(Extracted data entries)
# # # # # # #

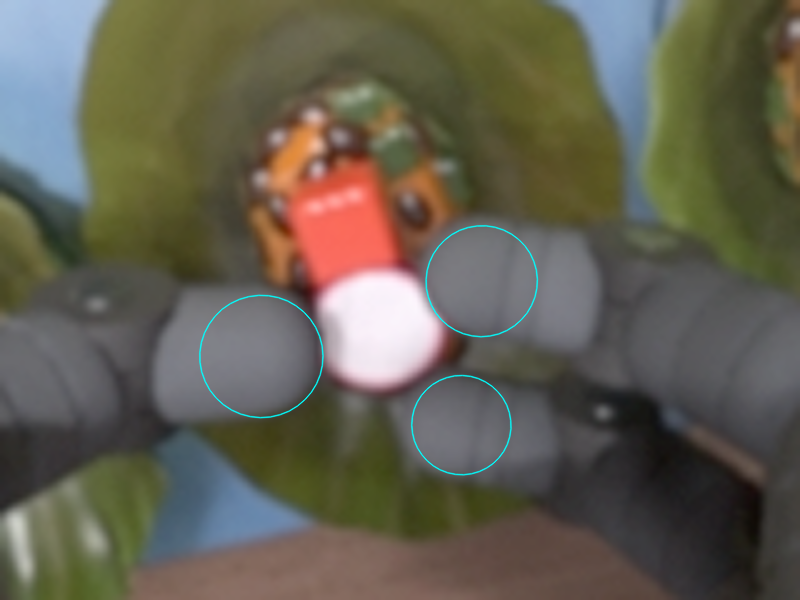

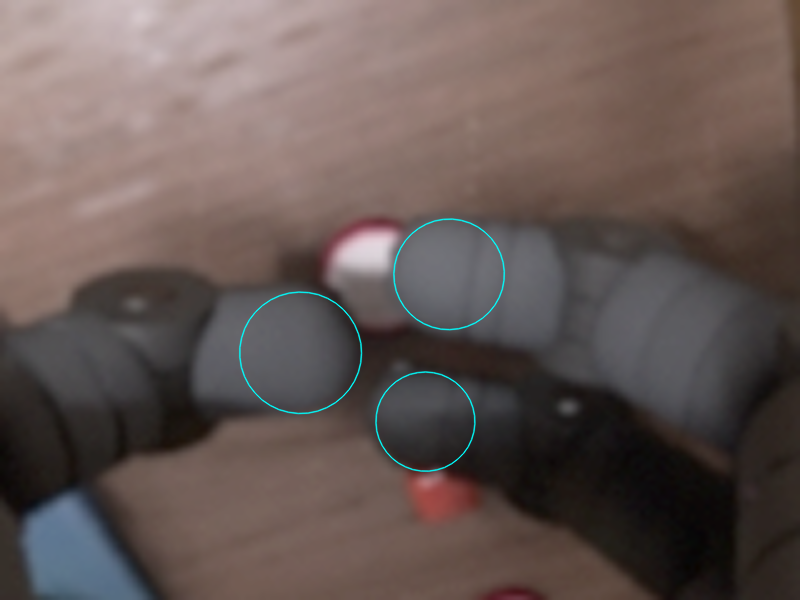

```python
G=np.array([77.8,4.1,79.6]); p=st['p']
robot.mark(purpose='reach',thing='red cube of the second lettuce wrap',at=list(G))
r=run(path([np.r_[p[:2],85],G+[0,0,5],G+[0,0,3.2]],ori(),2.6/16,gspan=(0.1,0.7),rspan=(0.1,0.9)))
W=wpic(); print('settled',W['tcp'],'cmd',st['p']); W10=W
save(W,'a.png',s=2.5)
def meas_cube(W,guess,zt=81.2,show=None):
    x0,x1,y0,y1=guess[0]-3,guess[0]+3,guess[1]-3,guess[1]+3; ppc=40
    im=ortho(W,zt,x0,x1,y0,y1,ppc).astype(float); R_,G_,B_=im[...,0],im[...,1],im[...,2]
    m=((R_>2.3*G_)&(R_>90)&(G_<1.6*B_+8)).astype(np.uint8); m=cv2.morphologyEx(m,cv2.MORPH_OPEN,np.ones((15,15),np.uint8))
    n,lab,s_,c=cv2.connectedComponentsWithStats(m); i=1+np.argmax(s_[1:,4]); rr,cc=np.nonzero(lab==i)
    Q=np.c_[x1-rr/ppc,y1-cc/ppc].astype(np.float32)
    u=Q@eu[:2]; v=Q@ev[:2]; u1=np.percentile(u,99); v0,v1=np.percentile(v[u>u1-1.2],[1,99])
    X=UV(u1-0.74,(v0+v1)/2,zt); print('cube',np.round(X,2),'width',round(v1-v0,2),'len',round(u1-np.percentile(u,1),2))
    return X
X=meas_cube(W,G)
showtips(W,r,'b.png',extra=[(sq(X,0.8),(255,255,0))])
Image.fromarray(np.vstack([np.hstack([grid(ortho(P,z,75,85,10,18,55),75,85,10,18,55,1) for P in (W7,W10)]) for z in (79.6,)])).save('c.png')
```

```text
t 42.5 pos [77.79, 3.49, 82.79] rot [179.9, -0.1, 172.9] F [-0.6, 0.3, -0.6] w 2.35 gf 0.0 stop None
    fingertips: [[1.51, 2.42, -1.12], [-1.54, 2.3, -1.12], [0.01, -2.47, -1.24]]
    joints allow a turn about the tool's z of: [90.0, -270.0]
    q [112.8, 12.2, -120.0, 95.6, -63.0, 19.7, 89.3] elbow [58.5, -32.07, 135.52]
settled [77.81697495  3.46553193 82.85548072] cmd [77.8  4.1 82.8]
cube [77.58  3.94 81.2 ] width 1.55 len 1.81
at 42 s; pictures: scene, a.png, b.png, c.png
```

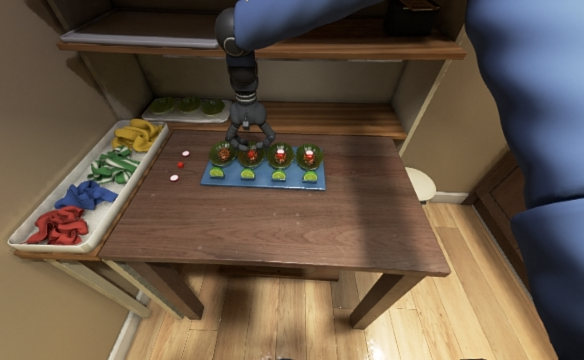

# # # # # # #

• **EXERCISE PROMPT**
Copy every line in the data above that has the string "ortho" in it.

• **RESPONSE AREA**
    im=ortho(W,zt,x0,x1,y0,y1,ppc).astype(float); R_,G_,B_=im[...,0],im[...,1],im[...,2]
Image.fromarray(np.vstack([np.hstack([grid(ortho(P,z,75,85,10,18,55),75,85,10,18,55,1) for P in (W7,W10)]) for z in (79.6,)])).save('c.png')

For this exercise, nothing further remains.